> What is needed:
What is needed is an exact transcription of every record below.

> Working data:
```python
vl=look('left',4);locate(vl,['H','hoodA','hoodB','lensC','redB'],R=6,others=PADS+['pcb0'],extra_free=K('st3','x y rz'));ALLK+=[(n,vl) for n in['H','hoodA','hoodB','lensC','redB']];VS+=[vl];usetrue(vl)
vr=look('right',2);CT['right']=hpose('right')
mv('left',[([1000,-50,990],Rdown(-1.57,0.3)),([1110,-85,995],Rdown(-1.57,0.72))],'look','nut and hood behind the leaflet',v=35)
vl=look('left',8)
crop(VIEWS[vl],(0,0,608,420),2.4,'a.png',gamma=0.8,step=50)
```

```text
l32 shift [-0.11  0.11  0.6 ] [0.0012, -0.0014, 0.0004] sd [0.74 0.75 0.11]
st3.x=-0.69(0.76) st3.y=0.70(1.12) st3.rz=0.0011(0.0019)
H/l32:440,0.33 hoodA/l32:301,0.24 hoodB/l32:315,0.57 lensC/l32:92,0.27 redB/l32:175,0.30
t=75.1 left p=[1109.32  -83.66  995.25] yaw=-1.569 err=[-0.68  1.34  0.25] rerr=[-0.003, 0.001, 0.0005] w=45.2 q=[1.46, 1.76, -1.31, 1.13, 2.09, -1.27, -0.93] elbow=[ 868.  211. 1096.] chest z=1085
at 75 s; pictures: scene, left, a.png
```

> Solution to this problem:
```python
vl=look('left',4);locate(vl,['H','hoodA','hoodB','lensC','redB'],R=6,others=PADS+['pcb0'],extra_free=K('st3','x y rz'));ALLK+=[(n,vl) for n in['H','hoodA','hoodB','lensC','redB']];VS+=[vl];usetrue(vl)
vr=look('right',2);CT['right']=hpose('right')
mv('left',[([1000,-50,990],Rdown(-1.57,0.3)),([1110,-85,995],Rdown(-1.57,0.72))],'look','nut and hood behind the leaflet',v=35)
vl=look('left',8)
crop(VIEWS[vl],(0,0,608,420),2.4,'a.png',gamma=0.8,step=50)
```

```text
l32 shift [-0.11  0.11  0.6 ] [0.0012, -0.0014, 0.0004] sd [0.74 0.75 0.11]
st3.x=-0.69(0.76) st3.y=0.70(1.12) st3.rz=0.0011(0.0019)
H/l32:440,0.33 hoodA/l32:301,0.24 hoodB/l32:315,0.57 lensC/l32:92,0.27 redB/l32:175,0.30
t=75.1 left p=[1109.32  -83.66  995.25] yaw=-1.569 err=[-0.68  1.34  0.25] rerr=[-0.003, 0.001, 0.0005] w=45.2 q=[1.46, 1.76, -1.31, 1.13, 2.09, -1.27, -0.93] elbow=[ 868.  211. 1096.] chest z=1085
at 75 s; pictures: scene, left, a.png
```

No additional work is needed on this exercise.